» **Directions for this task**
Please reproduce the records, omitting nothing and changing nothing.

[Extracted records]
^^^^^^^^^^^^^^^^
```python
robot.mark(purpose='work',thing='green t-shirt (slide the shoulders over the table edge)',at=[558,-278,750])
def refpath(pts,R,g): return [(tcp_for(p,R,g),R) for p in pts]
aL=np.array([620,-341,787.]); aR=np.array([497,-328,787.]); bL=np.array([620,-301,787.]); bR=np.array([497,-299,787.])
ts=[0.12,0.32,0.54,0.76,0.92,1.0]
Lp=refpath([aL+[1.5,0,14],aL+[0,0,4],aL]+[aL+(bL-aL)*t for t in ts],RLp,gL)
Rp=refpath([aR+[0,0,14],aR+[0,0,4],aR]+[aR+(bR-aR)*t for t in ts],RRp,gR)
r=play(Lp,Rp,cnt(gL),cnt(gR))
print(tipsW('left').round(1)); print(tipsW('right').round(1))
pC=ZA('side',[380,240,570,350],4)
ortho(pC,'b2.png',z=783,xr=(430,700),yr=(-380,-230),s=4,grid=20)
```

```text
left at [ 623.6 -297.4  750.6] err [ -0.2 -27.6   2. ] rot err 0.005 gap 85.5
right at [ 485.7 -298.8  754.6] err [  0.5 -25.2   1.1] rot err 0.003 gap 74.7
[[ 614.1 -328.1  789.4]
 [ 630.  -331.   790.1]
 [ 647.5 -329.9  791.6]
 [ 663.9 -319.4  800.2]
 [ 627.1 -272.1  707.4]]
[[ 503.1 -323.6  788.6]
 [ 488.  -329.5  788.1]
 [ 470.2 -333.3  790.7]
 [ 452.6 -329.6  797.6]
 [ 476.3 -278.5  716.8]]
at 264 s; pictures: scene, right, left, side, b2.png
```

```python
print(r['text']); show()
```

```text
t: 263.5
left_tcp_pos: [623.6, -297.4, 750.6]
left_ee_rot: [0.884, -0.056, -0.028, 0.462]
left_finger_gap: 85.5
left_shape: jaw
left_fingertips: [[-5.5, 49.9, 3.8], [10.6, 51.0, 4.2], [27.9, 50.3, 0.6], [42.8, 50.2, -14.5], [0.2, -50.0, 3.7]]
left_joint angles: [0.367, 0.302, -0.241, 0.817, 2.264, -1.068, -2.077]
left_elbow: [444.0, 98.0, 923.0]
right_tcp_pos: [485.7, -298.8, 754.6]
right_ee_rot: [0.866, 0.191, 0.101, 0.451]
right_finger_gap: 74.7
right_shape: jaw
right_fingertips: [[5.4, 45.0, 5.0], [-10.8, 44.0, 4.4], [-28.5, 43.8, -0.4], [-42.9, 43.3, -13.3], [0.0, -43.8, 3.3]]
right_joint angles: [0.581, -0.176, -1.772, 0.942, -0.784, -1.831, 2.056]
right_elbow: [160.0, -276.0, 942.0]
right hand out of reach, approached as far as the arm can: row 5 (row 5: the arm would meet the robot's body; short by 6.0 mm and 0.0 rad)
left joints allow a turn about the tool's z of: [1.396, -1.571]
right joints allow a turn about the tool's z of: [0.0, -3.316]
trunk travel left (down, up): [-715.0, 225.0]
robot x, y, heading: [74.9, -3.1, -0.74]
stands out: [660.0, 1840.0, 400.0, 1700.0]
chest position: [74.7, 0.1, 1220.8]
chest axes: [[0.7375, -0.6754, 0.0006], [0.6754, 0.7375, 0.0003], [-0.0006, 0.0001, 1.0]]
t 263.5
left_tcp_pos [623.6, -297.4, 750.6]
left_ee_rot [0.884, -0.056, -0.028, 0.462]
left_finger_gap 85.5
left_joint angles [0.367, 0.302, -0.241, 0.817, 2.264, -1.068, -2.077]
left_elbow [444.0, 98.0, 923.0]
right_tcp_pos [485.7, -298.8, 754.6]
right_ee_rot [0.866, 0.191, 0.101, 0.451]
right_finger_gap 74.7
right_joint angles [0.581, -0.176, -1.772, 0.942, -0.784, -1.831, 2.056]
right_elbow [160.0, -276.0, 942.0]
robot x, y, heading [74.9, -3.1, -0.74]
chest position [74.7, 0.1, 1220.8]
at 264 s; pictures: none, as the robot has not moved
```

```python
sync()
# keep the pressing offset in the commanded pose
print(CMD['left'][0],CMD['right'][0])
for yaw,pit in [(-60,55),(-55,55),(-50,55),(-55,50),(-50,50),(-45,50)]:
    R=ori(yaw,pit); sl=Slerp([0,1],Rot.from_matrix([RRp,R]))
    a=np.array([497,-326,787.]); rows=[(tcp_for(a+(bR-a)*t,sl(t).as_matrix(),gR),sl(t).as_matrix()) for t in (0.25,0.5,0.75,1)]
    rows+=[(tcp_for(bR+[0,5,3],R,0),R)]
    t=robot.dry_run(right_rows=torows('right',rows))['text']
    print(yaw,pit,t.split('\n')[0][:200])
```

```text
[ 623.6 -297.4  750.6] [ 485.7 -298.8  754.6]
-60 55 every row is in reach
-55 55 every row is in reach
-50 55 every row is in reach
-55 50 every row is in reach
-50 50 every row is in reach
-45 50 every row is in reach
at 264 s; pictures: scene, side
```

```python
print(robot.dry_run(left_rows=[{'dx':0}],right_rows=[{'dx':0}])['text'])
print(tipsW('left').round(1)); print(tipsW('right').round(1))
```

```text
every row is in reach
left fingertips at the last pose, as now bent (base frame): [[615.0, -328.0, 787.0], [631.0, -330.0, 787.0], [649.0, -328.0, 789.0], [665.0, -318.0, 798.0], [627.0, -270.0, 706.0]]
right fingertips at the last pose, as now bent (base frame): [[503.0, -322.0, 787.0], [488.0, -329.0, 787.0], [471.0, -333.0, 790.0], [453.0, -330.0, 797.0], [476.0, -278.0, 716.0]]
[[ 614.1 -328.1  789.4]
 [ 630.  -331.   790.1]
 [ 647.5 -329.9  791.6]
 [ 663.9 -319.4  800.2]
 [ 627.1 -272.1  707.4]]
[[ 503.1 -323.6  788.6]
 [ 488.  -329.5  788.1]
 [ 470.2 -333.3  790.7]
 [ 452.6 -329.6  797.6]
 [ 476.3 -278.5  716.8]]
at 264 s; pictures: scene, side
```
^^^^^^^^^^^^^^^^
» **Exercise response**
```python
robot.mark(purpose='work',thing='green t-shirt (slide the shoulders over the table edge)',at=[558,-278,750])
def refpath(pts,R,g): return [(tcp_for(p,R,g),R) for p in pts]
aL=np.array([620,-341,787.]); aR=np.array([497,-328,787.]); bL=np.array([620,-301,787.]); bR=np.array([497,-299,787.])
ts=[0.12,0.32,0.54,0.76,0.92,1.0]
Lp=refpath([aL+[1.5,0,14],aL+[0,0,4],aL]+[aL+(bL-aL)*t for t in ts],RLp,gL)
Rp=refpath([aR+[0,0,14],aR+[0,0,4],aR]+[aR+(bR-aR)*t for t in ts],RRp,gR)
r=play(Lp,Rp,cnt(gL),cnt(gR))
print(tipsW('left').round(1)); print(tipsW('right').round(1))
pC=ZA('side',[380,240,570,350],4)
ortho(pC,'b2.png',z=783,xr=(430,700),yr=(-380,-230),s=4,grid=20)
```

```text
left at [ 623.6 -297.4  750.6] err [ -0.2 -27.6   2. ] rot err 0.005 gap 85.5
right at [ 485.7 -298.8  754.6] err [  0.5 -25.2   1.1] rot err 0.003 gap 74.7
[[ 614.1 -328.1  789.4]
 [ 630.  -331.   790.1]
 [ 647.5 -329.9  791.6]
 [ 663.9 -319.4  800.2]
 [ 627.1 -272.1  707.4]]
[[ 503.1 -323.6  788.6]
 [ 488.  -329.5  788.1]
 [ 470.2 -333.3  790.7]
 [ 452.6 -329.6  797.6]
 [ 476.3 -278.5  716.8]]
at 264 s; pictures: scene, right, left, side, b2.png
```

```python
print(r['text']); show()
```

```text
t: 263.5
left_tcp_pos: [623.6, -297.4, 750.6]
left_ee_rot: [0.884, -0.056, -0.028, 0.462]
left_finger_gap: 85.5
left_shape: jaw
left_fingertips: [[-5.5, 49.9, 3.8], [10.6, 51.0, 4.2], [27.9, 50.3, 0.6], [42.8, 50.2, -14.5], [0.2, -50.0, 3.7]]
left_joint angles: [0.367, 0.302, -0.241, 0.817, 2.264, -1.068, -2.077]
left_elbow: [444.0, 98.0, 923.0]
right_tcp_pos: [485.7, -298.8, 754.6]
right_ee_rot: [0.866, 0.191, 0.101, 0.451]
right_finger_gap: 74.7
right_shape: jaw
right_fingertips: [[5.4, 45.0, 5.0], [-10.8, 44.0, 4.4], [-28.5, 43.8, -0.4], [-42.9, 43.3, -13.3], [0.0, -43.8, 3.3]]
right_joint angles: [0.581, -0.176, -1.772, 0.942, -0.784, -1.831, 2.056]
right_elbow: [160.0, -276.0, 942.0]
right hand out of reach, approached as far as the arm can: row 5 (row 5: the arm would meet the robot's body; short by 6.0 mm and 0.0 rad)
left joints allow a turn about the tool's z of: [1.396, -1.571]
right joints allow a turn about the tool's z of: [0.0, -3.316]
trunk travel left (down, up): [-715.0, 225.0]
robot x, y, heading: [74.9, -3.1, -0.74]
stands out: [660.0, 1840.0, 400.0, 1700.0]
chest position: [74.7, 0.1, 1220.8]
chest axes: [[0.7375, -0.6754, 0.0006], [0.6754, 0.7375, 0.0003], [-0.0006, 0.0001, 1.0]]
t 263.5
left_tcp_pos [623.6, -297.4, 750.6]
left_ee_rot [0.884, -0.056, -0.028, 0.462]
left_finger_gap 85.5
left_joint angles [0.367, 0.302, -0.241, 0.817, 2.264, -1.068, -2.077]
left_elbow [444.0, 98.0, 923.0]
right_tcp_pos [485.7, -298.8, 754.6]
right_ee_rot [0.866, 0.191, 0.101, 0.451]
right_finger_gap 74.7
right_joint angles [0.581, -0.176, -1.772, 0.942, -0.784, -1.831, 2.056]
right_elbow [160.0, -276.0, 942.0]
robot x, y, heading [74.9, -3.1, -0.74]
chest position [74.7, 0.1, 1220.8]
at 264 s; pictures: none, as the robot has not moved
```

```python
sync()
# keep the pressing offset in the commanded pose
print(CMD['left'][0],CMD['right'][0])
for yaw,pit in [(-60,55),(-55,55),(-50,55),(-55,50),(-50,50),(-45,50)]:
    R=ori(yaw,pit); sl=Slerp([0,1],Rot.from_matrix([RRp,R]))
    a=np.array([497,-326,787.]); rows=[(tcp_for(a+(bR-a)*t,sl(t).as_matrix(),gR),sl(t).as_matrix()) for t in (0.25,0.5,0.75,1)]
    rows+=[(tcp_for(bR+[0,5,3],R,0),R)]
    t=robot.dry_run(right_rows=torows('right',rows))['text']
    print(yaw,pit,t.split('\n')[0][:200])
```

```text
[ 623.6 -297.4  750.6] [ 485.7 -298.8  754.6]
-60 55 every row is in reach
-55 55 every row is in reach
-50 55 every row is in reach
-55 50 every row is in reach
-50 50 every row is in reach
-45 50 every row is in reach
at 264 s; pictures: scene, side
```

```python
print(robot.dry_run(left_rows=[{'dx':0}],right_rows=[{'dx':0}])['text'])
print(tipsW('left').round(1)); print(tipsW('right').round(1))
```

```text
every row is in reach
left fingertips at the last pose, as now bent (base frame): [[615.0, -328.0, 787.0], [631.0, -330.0, 787.0], [649.0, -328.0, 789.0], [665.0, -318.0, 798.0], [627.0, -270.0, 706.0]]
right fingertips at the last pose, as now bent (base frame): [[503.0, -322.0, 787.0], [488.0, -329.0, 787.0], [471.0, -333.0, 790.0], [453.0, -330.0, 797.0], [476.0, -278.0, 716.0]]
[[ 614.1 -328.1  789.4]
 [ 630.  -331.   790.1]
 [ 647.5 -329.9  791.6]
 [ 663.9 -319.4  800.2]
 [ 627.1 -272.1  707.4]]
[[ 503.1 -323.6  788.6]
 [ 488.  -329.5  788.1]
 [ 470.2 -333.3  790.7]
 [ 452.6 -329.6  797.6]
 [ 476.3 -278.5  716.8]]
at 264 s; pictures: scene, side
```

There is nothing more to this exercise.